Troy R. Bennett | BDN
Troy R. Bennett | BDN
The high-speed ferry known as The Cat sits at the Ocean Gateway Terminal in Portland on June 6, 2016.

The legal fight over fees charged to steer large ships traveling in and out of Maine’s busiest port is headed to the state’s top court.

On Wednesday, the board that oversees Portland harbor appealed a judge’s ruling that struck down its 2017 vote to dramatically increase the rate pilots can charge to guide large, foreign vessels into the city.

The appeal will send a Canadian ferry company’s lawsuit against the Portland Board of Harbor Commissioners to the Maine Supreme Judicial Court. It comes just days after a Superior Court judge voided the rate hike enacted last November, ruling that the board had failed to do its due diligence and that the roughly 50 percent fee increase raised “a red flag.”

At stake in the case are hundreds of thousands of dollars a year in fees from foreign companies that frequent the port — including Bay Ferries LLC, which brought the suit and operates The Cat ferry, and Icelandic shipping giant Eimskip.

[Big fee hike on large ships coming to Portland raises ‘red flag,’ judge says]

Board chairman Thomas Dobbins said Thursday that the five commissioners believed that they followed correct procedure in changing the minimum fee pilotage fee, which had long been $709, to $1,077. It will remain at $1,077 while the appeal proceeds, he said.

“We’re trying to have a viable pilot service in the port of Portland,” Dobbins said, adding that the board considered the pilot’s expenses, the rates charged in other ports and diminishing shipping traffic in Portland.

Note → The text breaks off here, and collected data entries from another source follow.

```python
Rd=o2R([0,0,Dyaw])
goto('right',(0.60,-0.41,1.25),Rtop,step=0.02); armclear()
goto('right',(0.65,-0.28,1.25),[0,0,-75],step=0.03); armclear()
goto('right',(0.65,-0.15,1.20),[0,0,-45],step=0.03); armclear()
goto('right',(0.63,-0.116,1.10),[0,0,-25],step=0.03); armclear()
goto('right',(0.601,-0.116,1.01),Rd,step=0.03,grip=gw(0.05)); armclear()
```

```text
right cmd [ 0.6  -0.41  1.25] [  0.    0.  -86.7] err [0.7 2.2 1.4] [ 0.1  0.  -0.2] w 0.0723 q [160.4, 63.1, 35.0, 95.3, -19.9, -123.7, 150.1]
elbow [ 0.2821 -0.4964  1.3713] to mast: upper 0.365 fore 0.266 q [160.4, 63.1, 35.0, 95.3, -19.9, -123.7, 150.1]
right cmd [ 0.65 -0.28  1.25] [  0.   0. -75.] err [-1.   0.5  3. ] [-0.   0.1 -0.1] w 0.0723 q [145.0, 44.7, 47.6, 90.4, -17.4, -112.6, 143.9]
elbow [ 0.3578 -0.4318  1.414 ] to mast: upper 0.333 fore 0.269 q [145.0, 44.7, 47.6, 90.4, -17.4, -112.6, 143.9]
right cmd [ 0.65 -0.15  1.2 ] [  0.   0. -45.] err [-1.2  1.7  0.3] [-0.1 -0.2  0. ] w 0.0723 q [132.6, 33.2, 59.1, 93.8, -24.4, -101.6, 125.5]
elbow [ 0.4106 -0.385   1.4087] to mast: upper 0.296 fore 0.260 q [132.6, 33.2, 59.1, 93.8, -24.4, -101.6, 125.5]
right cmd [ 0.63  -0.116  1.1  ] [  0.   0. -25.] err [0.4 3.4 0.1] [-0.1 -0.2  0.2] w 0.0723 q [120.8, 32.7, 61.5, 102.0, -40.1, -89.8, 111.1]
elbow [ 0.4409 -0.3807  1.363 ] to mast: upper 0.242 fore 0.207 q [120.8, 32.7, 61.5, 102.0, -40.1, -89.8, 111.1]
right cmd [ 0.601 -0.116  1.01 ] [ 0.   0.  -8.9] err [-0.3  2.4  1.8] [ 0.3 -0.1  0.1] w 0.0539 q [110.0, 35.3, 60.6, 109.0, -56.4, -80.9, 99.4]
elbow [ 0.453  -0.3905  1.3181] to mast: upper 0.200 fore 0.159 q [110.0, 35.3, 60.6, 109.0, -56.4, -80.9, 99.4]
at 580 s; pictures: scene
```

In his ruling last week, Justice Lance Walker faulted the commissioners for obtaining information about the pilot’s expenses but not their revenue.

State and federal law requires that a pilot guide large ships coming from a foreign port in and out of port. Beyond the minimum charge, the cost of this service is based on the size of the ship and amount of fuel used.

[Fees for steering large, foreign ships into Portland’s port to change again]

In Portland two men, operating as the Portland Pilots, handle all of this work. The pilots have said that they’ve come under financial strain and been forced to cut staff in recent years, as the number of tankers entering the harbor to use the Portland-Montreal pipeline has dropped. They requested a rate increase last spring.

A lawyer for the pilots, Twain Braden of Thompson Bowie & Hatch, said that the company is grateful that the board is appealing the decision.

A lawyer for Bay Ferries, Harold Pachios, a founding partner of Preti Flaherty, declined to comment.